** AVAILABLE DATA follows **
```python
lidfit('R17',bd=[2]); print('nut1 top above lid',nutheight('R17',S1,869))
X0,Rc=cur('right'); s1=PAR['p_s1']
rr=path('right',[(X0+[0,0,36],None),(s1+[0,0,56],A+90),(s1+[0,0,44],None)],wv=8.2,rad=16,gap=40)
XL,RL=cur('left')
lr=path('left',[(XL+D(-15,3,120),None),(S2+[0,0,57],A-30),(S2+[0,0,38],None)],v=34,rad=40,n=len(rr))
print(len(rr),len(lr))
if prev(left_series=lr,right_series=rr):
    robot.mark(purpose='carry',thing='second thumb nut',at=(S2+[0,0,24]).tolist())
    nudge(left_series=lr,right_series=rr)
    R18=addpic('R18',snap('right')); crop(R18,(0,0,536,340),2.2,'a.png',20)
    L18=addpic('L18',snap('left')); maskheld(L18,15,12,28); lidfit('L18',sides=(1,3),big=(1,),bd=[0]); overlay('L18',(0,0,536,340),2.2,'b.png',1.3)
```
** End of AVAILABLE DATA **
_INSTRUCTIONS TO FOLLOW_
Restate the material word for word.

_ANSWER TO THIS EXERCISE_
```python
lidfit('R17',bd=[2]); print('nut1 top above lid',nutheight('R17',S1,869))
X0,Rc=cur('right'); s1=PAR['p_s1']
rr=path('right',[(X0+[0,0,36],None),(s1+[0,0,56],A+90),(s1+[0,0,44],None)],wv=8.2,rad=16,gap=40)
XL,RL=cur('left')
lr=path('left',[(XL+D(-15,3,120),None),(S2+[0,0,57],A-30),(S2+[0,0,38],None)],v=34,rad=40,n=len(rr))
print(len(rr),len(lr))
if prev(left_series=lr,right_series=rr):
    robot.mark(purpose='carry',thing='second thumb nut',at=(S2+[0,0,24]).tolist())
    nudge(left_series=lr,right_series=rr)
    R18=addpic('R18',snap('right')); crop(R18,(0,0,536,340),2.2,'a.png',20)
    L18=addpic('L18',snap('left')); maskheld(L18,15,12,28); lidfit('L18',sides=(1,3),big=(1,),bd=[0]); overlay('L18',(0,0,536,340),2.2,'b.png',1.3)
```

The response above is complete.